Manchester tried to attack for the rest of the half but they were generally going backwards. From the restart, Attis cleared deep to the Manchester 22, a penalty would follow creating a catch and drive on 10 metres; the bonus-point try for Phil Laing was text book play, 24 – 0. At this stage it looked like one-way traffic, even though Manchester had had the lion’s share of the ball, they could get no penetration against Macclesfield’s defence. However, it was all about to change; words from Marshall Gadd at half time must have sunk in. The visitors attacked sharply after the restart, followed by a penalty taking them to 10 metres, they attacked again quickly to the left and when stopped Macclesfield were penalised for reasons unknown; number 9 Josh Jones, tapped quickly and was over for their first score, 24 – 7 with 35 minutes left to play.

The Macclesfield blue line of defence nullified the Manchester attack

Although Macclesfield were back on the attack, decisions were still going against them. Manchester cleared deep, but it was run back by John O’Donnell, beating four players. The attack was switched from side to side but this time Manchester defended well and the ball was put down under pressure. Macc got another opportunity with a lineout 10 metres out, they drove for the line, but when the maul went to ground, three Manchester forwards flopped onto the ball-carrier, the referee called a defensive scrum and one of the Macc lads complained, it instantly became a penalty. There were lots of grumblings in the Stand, but the referee was quite correct with his decision on this occasion.

It was to get worse for Macclesfield, Manchester were now playing with more width, and when the ball reached the right wing Fraser Green chipped ahead, Phil Laing won the race and the Macclesfield cover were there in numbers to secure the ball, but referee Andy Shaw saw something that he didn’t like, and Macclesfield were penalised yet again. The ball was played quickly and spun out to the left where number 15, Robson Jones, had an unchallenged run to the line, it was well converted by Joe Davidson to make it 24 – 14 with 18 minutes left to play.

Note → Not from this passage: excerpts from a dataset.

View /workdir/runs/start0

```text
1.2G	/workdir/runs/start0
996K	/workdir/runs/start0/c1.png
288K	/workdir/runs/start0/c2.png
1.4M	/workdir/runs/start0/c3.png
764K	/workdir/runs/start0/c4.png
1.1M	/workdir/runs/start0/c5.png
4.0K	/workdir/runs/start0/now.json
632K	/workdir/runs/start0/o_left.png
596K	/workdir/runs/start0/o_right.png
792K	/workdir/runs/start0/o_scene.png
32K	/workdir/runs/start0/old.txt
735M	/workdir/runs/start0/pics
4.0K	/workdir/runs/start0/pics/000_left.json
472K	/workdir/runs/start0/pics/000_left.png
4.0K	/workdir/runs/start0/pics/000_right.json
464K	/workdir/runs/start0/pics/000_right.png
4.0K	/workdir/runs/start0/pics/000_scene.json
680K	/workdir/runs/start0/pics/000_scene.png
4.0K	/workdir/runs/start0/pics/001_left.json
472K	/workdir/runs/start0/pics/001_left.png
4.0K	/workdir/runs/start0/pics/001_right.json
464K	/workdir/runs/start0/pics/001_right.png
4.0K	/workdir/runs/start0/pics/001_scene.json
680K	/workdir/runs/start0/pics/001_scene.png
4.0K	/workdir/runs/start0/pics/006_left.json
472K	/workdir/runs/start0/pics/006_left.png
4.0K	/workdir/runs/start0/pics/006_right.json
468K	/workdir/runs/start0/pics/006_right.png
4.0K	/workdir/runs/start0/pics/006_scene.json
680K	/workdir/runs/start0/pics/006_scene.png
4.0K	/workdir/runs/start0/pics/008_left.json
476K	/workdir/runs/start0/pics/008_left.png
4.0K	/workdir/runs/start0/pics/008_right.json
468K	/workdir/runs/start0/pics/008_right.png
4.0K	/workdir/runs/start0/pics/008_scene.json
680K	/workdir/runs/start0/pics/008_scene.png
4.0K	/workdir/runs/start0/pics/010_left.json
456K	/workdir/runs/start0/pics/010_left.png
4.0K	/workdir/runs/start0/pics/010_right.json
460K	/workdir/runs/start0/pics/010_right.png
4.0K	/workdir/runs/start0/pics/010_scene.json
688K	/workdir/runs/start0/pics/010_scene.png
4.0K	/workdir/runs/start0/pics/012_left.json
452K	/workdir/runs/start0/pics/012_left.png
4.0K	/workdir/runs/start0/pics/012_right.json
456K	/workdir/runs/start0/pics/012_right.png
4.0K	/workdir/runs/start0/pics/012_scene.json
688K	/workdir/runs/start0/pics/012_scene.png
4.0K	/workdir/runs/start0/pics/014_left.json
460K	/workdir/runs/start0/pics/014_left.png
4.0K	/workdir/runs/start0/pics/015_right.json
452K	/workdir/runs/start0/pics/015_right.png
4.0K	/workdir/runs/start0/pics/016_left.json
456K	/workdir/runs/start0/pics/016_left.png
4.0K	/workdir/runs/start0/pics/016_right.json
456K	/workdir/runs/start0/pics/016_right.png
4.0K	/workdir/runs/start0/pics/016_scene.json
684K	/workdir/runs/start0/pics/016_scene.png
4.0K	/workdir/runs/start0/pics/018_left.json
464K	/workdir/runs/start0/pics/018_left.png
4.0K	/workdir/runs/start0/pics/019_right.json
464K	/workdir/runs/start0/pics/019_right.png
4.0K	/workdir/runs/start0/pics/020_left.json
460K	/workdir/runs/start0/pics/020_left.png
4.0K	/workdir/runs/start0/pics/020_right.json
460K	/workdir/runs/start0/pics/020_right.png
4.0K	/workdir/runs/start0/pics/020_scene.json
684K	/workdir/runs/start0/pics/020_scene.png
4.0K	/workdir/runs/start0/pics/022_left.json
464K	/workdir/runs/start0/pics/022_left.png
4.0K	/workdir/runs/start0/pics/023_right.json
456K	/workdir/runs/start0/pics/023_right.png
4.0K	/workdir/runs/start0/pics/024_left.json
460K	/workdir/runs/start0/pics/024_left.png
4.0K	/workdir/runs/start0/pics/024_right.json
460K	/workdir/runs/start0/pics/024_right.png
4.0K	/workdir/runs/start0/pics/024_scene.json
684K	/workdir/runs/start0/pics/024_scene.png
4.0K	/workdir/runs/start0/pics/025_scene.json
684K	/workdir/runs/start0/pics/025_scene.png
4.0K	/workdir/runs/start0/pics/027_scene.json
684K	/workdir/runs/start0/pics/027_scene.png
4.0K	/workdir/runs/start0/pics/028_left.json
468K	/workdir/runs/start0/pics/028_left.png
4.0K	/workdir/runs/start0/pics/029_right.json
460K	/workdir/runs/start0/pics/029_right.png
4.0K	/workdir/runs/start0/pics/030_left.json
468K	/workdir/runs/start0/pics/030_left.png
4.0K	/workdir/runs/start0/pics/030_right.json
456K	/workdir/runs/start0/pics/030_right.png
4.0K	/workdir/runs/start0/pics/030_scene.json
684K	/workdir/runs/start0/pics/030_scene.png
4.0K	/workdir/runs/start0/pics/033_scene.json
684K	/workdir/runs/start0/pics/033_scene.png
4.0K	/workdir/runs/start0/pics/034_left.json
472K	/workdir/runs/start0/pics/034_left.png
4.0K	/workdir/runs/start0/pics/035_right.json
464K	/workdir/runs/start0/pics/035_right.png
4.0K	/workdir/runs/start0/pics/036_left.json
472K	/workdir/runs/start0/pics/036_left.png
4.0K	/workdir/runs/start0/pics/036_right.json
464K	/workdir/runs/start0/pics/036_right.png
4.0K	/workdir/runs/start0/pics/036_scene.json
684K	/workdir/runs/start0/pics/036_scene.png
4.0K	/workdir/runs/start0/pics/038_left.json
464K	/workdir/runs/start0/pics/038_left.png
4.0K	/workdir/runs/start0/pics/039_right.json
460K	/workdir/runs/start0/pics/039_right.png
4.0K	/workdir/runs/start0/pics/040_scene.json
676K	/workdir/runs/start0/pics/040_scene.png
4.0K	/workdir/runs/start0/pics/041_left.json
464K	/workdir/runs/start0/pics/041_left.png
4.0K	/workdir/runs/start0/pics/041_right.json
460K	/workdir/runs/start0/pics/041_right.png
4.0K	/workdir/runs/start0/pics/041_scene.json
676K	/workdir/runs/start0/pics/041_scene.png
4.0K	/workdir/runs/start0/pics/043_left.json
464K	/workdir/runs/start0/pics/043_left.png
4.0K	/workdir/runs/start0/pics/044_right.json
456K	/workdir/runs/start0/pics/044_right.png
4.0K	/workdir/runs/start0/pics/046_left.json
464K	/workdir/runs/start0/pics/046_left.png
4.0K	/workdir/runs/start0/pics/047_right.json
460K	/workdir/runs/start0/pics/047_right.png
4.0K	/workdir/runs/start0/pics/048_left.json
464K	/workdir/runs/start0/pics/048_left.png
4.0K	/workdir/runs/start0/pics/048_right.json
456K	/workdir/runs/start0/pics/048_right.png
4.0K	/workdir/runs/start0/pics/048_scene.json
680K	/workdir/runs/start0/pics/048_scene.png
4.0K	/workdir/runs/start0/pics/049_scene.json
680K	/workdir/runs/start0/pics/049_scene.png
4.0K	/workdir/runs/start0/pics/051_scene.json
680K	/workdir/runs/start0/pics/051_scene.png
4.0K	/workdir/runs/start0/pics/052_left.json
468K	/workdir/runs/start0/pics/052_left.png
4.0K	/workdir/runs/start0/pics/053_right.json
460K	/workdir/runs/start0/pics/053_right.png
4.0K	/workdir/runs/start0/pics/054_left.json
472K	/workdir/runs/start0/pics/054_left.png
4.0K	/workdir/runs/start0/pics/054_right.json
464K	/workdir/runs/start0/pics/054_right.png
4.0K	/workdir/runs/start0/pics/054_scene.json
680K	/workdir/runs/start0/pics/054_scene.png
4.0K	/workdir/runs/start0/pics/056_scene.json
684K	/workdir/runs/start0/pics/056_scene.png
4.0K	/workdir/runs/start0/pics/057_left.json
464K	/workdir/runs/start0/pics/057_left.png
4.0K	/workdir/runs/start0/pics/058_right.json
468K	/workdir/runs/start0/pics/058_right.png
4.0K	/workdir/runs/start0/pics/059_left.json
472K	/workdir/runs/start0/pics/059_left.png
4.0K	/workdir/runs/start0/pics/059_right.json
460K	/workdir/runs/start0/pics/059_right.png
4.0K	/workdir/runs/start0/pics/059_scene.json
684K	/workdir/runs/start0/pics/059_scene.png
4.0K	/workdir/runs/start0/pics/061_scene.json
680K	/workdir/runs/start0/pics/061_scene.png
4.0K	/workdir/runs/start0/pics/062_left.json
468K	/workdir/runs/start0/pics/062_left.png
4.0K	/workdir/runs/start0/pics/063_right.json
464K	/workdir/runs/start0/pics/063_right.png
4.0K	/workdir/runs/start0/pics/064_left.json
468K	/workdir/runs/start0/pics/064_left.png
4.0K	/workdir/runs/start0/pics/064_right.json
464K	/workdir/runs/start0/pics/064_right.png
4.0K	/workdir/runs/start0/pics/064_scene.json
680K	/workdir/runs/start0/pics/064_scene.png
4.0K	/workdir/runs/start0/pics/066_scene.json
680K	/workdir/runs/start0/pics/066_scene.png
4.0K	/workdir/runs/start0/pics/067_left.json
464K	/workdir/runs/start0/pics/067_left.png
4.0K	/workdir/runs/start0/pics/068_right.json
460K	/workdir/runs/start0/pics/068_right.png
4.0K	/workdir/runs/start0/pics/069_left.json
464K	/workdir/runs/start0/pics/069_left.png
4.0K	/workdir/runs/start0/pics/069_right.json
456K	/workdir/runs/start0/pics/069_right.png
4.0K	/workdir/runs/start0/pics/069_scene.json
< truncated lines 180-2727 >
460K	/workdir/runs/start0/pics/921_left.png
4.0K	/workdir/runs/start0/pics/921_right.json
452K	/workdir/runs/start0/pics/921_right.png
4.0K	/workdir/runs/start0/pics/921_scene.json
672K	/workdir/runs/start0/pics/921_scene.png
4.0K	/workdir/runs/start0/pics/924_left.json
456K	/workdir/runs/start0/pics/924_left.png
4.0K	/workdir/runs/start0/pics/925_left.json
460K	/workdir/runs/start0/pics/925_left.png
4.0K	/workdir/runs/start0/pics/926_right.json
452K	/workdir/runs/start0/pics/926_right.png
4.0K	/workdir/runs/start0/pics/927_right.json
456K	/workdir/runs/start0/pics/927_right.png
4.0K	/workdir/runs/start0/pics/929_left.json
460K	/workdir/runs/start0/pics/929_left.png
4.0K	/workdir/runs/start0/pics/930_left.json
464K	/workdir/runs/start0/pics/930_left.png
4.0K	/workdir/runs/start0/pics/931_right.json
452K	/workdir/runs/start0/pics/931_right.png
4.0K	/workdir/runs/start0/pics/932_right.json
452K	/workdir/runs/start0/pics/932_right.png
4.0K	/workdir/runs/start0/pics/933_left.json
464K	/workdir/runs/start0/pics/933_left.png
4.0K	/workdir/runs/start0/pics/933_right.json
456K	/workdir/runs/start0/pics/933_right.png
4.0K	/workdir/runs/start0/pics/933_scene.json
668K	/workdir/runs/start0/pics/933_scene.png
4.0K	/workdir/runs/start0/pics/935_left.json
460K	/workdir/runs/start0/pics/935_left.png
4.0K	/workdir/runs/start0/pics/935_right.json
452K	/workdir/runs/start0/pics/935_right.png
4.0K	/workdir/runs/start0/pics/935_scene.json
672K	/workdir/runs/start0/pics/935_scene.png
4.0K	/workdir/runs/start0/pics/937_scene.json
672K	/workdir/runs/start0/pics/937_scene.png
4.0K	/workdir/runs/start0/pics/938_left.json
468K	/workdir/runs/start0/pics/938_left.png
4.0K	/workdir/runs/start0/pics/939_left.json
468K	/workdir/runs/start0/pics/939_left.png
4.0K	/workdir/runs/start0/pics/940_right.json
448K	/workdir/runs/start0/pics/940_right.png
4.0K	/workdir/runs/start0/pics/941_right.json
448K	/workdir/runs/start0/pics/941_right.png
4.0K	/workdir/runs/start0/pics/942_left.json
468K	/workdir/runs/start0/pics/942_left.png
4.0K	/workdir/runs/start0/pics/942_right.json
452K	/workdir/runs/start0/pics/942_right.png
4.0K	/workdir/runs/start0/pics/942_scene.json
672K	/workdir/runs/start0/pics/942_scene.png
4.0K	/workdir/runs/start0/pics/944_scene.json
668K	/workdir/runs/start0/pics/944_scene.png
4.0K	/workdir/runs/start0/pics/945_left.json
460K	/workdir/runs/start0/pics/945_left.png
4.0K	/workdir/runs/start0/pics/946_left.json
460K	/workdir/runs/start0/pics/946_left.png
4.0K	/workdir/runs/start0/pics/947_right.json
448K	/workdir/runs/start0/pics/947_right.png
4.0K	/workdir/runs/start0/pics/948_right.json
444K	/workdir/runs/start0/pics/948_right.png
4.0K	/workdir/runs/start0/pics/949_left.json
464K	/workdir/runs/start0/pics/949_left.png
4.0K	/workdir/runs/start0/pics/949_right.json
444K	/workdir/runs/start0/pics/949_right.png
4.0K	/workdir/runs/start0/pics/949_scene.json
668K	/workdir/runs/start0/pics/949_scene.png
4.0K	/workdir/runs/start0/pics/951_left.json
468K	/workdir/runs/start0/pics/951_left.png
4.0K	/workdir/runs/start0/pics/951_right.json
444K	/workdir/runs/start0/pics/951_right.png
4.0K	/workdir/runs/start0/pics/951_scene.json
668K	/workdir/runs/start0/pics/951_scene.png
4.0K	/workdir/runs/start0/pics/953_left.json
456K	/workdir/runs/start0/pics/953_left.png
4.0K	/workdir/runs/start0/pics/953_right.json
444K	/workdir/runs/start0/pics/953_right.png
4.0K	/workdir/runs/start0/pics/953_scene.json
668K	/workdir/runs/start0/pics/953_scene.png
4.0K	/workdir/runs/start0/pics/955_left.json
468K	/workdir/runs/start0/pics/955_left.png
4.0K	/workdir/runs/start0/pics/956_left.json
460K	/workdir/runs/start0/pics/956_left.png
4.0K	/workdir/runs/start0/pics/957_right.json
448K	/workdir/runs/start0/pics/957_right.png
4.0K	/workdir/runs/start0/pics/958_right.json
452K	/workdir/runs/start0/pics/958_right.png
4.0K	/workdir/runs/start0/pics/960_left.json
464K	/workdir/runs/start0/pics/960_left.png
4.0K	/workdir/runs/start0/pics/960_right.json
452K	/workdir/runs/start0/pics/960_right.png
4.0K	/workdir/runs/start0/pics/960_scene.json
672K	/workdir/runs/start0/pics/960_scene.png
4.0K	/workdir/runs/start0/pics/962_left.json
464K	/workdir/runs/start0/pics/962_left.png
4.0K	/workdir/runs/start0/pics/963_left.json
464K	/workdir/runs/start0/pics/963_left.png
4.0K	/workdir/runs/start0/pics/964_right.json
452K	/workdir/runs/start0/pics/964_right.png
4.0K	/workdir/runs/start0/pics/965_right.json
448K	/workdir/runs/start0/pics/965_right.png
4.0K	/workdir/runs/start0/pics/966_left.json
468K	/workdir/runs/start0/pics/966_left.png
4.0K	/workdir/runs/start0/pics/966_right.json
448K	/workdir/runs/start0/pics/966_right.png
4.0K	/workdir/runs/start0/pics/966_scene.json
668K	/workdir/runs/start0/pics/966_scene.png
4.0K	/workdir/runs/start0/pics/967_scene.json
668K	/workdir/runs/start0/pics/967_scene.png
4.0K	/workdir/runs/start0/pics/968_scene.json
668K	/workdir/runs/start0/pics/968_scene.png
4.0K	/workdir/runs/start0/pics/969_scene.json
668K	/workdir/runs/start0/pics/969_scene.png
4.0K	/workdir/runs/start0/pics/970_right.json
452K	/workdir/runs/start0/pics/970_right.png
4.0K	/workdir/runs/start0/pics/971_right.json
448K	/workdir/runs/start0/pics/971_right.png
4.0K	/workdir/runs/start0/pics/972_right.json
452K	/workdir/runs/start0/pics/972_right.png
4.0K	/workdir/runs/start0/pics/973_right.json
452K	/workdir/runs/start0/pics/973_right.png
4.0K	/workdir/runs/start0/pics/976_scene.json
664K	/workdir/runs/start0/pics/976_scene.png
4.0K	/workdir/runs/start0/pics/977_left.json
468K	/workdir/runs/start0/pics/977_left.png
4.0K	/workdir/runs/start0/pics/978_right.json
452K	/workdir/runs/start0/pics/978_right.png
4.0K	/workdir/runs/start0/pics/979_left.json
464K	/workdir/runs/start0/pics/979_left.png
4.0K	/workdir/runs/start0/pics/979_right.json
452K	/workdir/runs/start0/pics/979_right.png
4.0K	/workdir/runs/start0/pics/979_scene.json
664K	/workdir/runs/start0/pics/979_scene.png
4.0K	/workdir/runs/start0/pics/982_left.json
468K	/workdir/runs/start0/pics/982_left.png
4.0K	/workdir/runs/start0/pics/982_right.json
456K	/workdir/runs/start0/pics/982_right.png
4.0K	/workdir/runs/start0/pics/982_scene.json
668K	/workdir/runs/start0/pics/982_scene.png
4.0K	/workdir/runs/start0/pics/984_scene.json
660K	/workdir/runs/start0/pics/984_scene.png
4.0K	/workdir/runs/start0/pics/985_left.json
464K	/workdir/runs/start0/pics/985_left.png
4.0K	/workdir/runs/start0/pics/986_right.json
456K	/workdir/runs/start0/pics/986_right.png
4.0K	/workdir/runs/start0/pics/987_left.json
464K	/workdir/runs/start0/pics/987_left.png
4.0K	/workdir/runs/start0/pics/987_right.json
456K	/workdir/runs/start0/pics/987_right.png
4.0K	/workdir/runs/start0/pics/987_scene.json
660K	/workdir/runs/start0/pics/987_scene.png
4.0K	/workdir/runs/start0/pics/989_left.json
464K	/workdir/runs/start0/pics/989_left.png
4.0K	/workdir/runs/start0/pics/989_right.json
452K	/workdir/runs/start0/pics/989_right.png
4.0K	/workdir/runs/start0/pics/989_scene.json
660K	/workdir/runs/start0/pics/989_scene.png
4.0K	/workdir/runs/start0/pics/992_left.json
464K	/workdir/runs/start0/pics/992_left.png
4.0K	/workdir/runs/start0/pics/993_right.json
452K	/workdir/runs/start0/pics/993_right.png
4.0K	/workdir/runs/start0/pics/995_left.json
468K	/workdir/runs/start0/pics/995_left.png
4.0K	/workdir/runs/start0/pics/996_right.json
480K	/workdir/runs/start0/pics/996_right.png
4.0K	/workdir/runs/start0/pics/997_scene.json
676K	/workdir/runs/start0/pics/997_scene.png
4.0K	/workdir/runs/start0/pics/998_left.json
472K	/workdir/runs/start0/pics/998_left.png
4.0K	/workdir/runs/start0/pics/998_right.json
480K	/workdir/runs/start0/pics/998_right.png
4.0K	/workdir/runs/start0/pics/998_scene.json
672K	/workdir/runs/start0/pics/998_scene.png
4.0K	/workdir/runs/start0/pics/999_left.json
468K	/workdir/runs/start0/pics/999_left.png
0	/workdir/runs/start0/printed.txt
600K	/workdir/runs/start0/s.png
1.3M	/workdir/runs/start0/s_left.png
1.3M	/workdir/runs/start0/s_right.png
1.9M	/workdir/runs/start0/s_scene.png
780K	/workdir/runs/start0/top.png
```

A perfectly executed move puts Harry Oliver through to score the last try

Manchester then had a good period of attacking play that challenged Macclesfield’s defence, but they held firm and after 10 phases the visitors spilled the ball under pressure. Macc were back on the attack, and this time the visitors were penalised for handling in the ruck, Attis fired the ball into the left corner to set up the play. A catch-and-drive, followed by a quick ruck, and the ball was released for a well rehearsed training ground move; Attis ran flat making a dummy scissor move with Blackwell before delicately floating the ball into Harry Oliver’s hands on the crash-ball – it was sublime, 31 – 14 with 6 minutes on the score board.

Manchester were determined to get another score, and for once found a gap in the Macclesfield defence, a clever grubber-kick put the ball behind Macc, and Josh Jones only had to gather and he was over, but he fumbled and the chance was gone. The visitors attacked again from Macclesfield’s clearance, and it was another grubber kick, this time it went into the dead-ball area and as a Macc player tried to ground it, the ball bounced up for Robson Jones to get his second, with just inches to spare. Joe Davidson again converted from the touchline to make it 31 – 21; there was one attack left for Manchester but it came to nothing.

At times there seemed to be a gulf between the two sides, even though Manchester appeared to have the majority of the possession. Macclesfield were certainly able to pull the trigger when they got close, but Manchester’s determination and change of tactics made it a real contest. The big disappointment was the penalty count, c.20+, which was very high, and against other teams would have been punished. These were Head Coach, Darren Lamond’s views after the dust had settled: “Well we got the 5 points, which was good, but we were forced to make a few changes early on in the game through injuries, which was disruptive, Tom Burden with dislocated fingers and Rees Davies with a hamstring strain. The penalty count kept Manchester in the hunt; they had a lot of possession to play with, and made the most of it in the second half. That said when we were in possession we used it well and were clinical with our finishing”.